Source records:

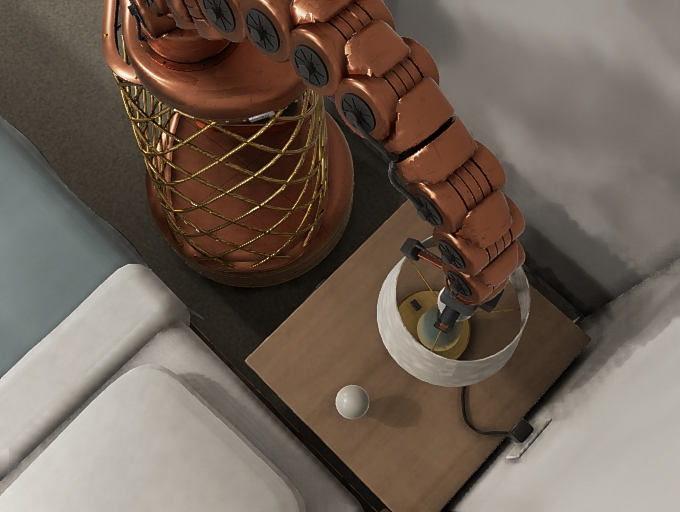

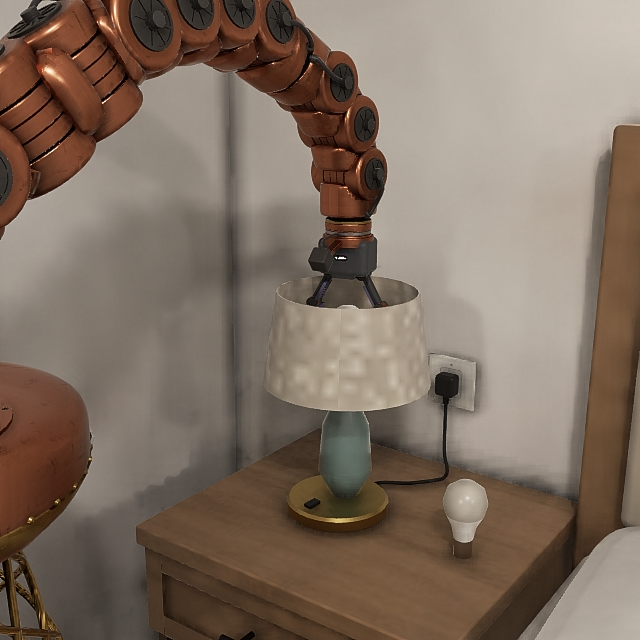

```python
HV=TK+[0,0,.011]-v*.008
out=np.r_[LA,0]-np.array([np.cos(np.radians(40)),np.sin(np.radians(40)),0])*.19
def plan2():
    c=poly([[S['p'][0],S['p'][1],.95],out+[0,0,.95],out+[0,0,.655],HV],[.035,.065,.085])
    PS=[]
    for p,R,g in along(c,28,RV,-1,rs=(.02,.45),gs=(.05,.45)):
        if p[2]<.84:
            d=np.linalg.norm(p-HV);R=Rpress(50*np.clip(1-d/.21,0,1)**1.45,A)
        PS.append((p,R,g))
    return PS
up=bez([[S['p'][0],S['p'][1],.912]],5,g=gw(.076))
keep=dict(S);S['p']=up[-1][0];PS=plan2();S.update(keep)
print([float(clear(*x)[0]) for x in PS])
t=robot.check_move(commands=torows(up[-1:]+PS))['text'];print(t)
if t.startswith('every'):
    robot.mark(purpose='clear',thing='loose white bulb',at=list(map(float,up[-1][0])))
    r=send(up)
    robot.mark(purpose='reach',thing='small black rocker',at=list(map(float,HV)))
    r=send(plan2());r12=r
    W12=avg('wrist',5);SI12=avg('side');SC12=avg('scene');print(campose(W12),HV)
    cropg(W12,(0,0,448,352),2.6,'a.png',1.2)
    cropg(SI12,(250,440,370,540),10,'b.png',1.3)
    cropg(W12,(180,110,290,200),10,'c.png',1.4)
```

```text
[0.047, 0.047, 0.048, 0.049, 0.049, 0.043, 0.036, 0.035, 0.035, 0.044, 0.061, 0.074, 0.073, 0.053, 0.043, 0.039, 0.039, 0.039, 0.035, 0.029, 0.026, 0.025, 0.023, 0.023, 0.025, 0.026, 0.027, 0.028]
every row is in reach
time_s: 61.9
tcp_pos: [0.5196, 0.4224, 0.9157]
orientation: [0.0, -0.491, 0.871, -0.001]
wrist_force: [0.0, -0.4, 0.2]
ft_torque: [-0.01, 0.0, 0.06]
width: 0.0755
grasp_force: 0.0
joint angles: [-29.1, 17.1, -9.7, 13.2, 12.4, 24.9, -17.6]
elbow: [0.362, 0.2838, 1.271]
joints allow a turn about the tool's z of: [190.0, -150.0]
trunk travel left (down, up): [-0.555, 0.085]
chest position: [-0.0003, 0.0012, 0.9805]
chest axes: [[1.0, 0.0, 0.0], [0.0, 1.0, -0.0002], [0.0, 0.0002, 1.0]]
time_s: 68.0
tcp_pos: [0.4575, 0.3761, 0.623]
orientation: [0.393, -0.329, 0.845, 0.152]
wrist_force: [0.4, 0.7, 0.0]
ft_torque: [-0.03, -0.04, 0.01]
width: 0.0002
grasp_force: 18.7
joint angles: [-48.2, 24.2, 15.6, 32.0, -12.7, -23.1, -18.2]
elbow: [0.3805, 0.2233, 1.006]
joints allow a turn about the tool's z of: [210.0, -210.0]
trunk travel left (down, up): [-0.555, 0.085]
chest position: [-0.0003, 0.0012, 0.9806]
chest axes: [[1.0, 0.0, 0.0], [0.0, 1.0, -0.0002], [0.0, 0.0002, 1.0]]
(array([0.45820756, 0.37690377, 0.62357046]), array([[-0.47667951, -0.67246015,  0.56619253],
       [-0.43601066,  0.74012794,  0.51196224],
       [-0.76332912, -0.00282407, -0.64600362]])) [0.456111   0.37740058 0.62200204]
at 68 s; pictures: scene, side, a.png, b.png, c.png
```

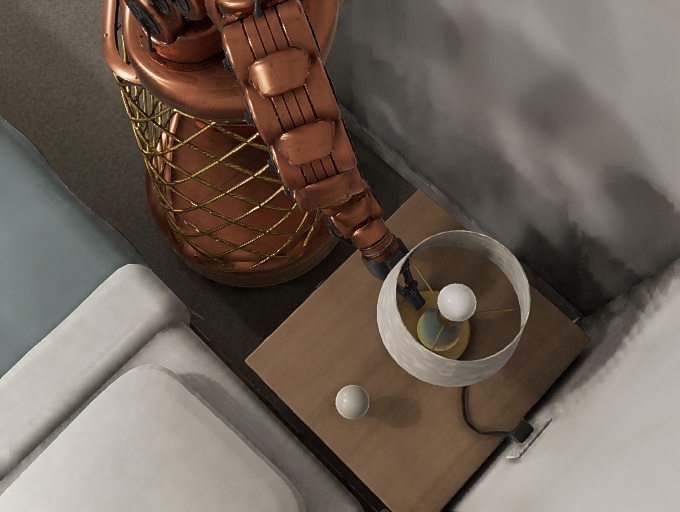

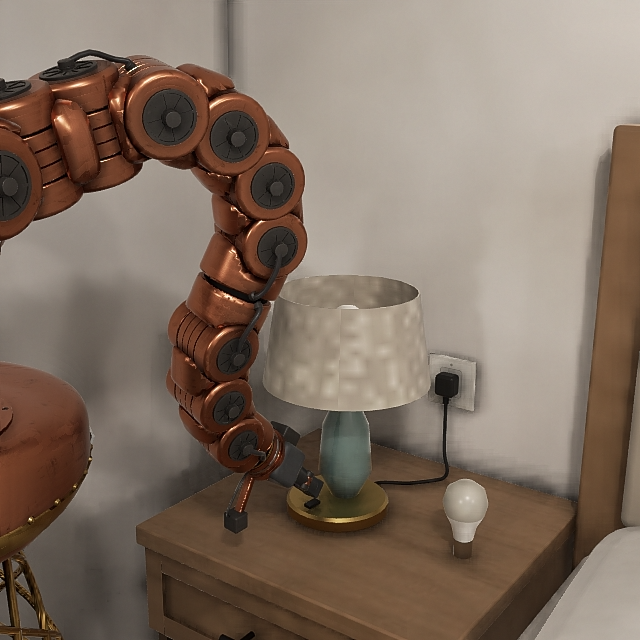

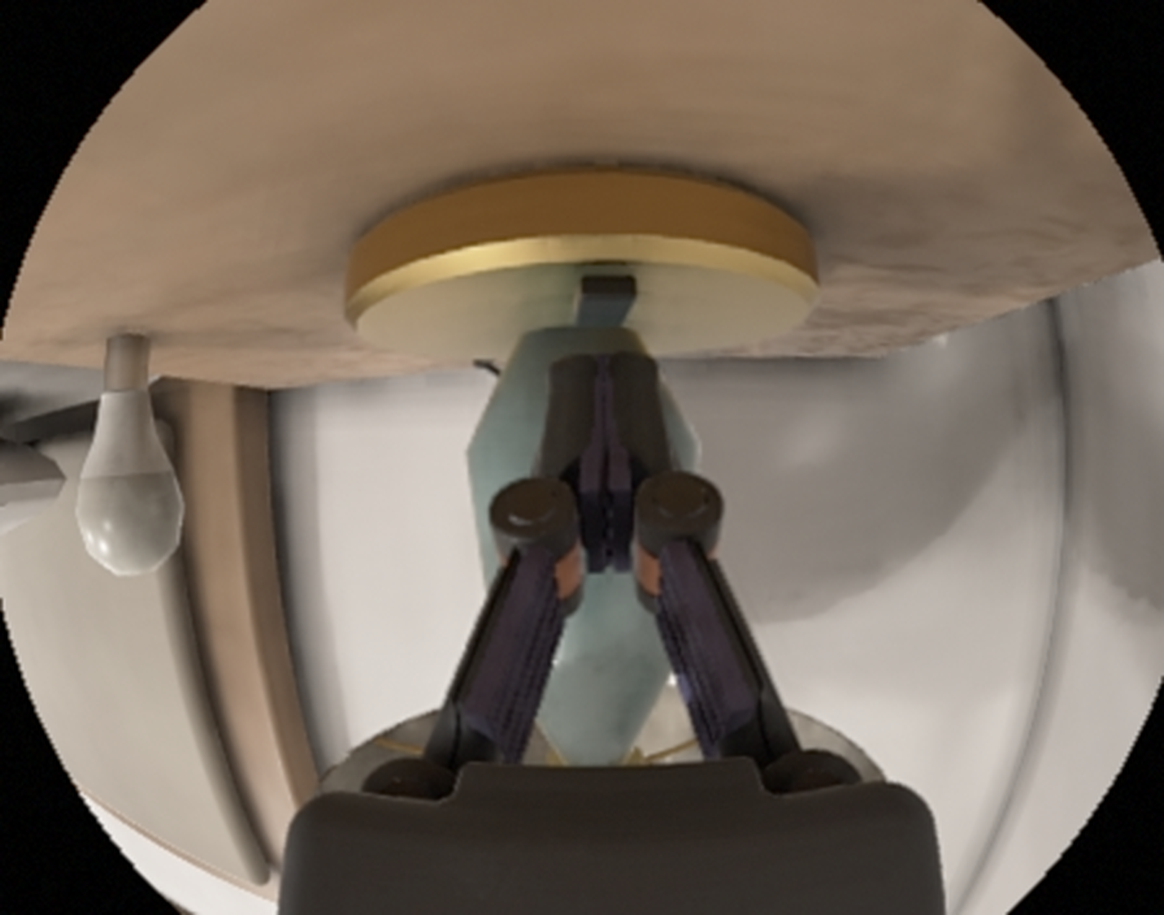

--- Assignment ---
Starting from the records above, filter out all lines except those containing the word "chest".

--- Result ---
chest position: [-0.0003, 0.0012, 0.9805]
chest axes: [[1.0, 0.0, 0.0], [0.0, 1.0, -0.0002], [0.0, 0.0002, 1.0]]
chest position: [-0.0003, 0.0012, 0.9806]
chest axes: [[1.0, 0.0, 0.0], [0.0, 1.0, -0.0002], [0.0, 0.0002, 1.0]]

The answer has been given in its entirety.